Like I say, he was fond of applejack, and I should mention the Old Testament stories with giants and fiery foxes and pharaohs, which he loved to yarn. He was a queer one. Then of a sudden, he laid there on the snow, his clothes a-smoking, snow melting back to make a shape around him like a coaling ground. Some said a “sign.” Old woman Rath saw a devil. I saw a fresh scar down his cheek like a knife fight, but Seth Showalter swore it was the spit and image of that lightning bolt that hit the brass cross at the steeple’s peak and ran straight on to him. Like Seth would know.

I was in Wayman’s shop once to see could he put the breath of life back into my granny’s nurse watch. I reckoned I’d been struck near blind by the clean of it, tools all lined up neat like an army and rubbed bright. They was a lavish of clocks on the walls, but I couldn’t abide them, tocking together like a parade. Too much of the army for me, and they’d took my Jim in a brown uniform, never brought him back. Old Wayman, though, he charmed that watch. Cost me two bits, and he put a polish on the case. I cherish it still.

They went quick to work, and pretty soon he was a man in black, the open coffin stood up at Woodrow’s store so folks could view easy. It put me in mind of a deacon standing inside a hall clock, sleeping, but he was not known to be keen on sleep.

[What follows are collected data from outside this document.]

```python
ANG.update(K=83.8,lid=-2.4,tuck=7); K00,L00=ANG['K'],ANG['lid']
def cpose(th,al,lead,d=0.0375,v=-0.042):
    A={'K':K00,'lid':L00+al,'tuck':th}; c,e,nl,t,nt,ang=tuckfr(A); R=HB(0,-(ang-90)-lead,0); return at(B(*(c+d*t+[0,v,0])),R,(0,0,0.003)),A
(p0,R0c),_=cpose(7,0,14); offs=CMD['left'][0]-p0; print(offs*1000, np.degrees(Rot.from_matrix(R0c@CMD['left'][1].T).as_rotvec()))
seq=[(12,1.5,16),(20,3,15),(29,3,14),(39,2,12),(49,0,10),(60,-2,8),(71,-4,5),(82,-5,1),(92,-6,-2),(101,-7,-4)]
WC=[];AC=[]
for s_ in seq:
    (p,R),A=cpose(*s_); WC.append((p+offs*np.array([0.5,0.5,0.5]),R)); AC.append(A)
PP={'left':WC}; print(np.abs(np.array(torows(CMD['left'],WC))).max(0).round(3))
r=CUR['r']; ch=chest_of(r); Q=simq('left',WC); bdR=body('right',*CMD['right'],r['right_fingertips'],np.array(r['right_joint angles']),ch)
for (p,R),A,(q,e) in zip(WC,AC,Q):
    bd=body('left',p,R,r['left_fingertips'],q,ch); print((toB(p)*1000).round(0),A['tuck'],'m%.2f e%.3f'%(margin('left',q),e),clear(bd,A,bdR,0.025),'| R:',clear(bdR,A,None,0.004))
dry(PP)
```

So they had to tell her. Mink did. She’d been to market and was back in two days, spindly thing like her taking that trail on her lonesome, but she was a spirited sort. And soon as she knew, she put up a weepfest fit to beat any widow. Weeds and ashes, the mirrors all masked up. Didn’t we wonder how long before all them timepieces would have give up the ghost, the springs slack, beginning to harvest dust? But in a month that gal threw off the mourning and started taking in clocks. She had the knack and the eye. If Wayman ever had something to answer for in front of the Final Judge, it wasn’t that Molly.

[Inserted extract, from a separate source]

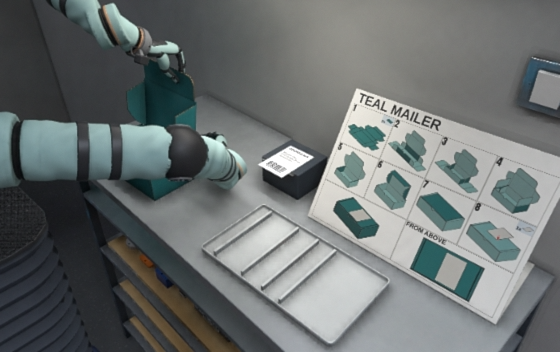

I carried her a pie and some rabbit stew, but I don’t know if she ever so much as took a taste. I felt obliged. Arsh taters and carrots, onion, a strong slash of flour, pepper a-plenty and mushy peas. The pie was stamens, cinnamon and ample cloves, the good brown sugar and round as a clock’s face. She was all manners when she took it, but I don’t know as she ate it. I was sure I’d mixed and timed it perfect. I’d made a pair, had a taste myself. I’m here to tell you, spite the circumstances, it was almighty spicy sweet.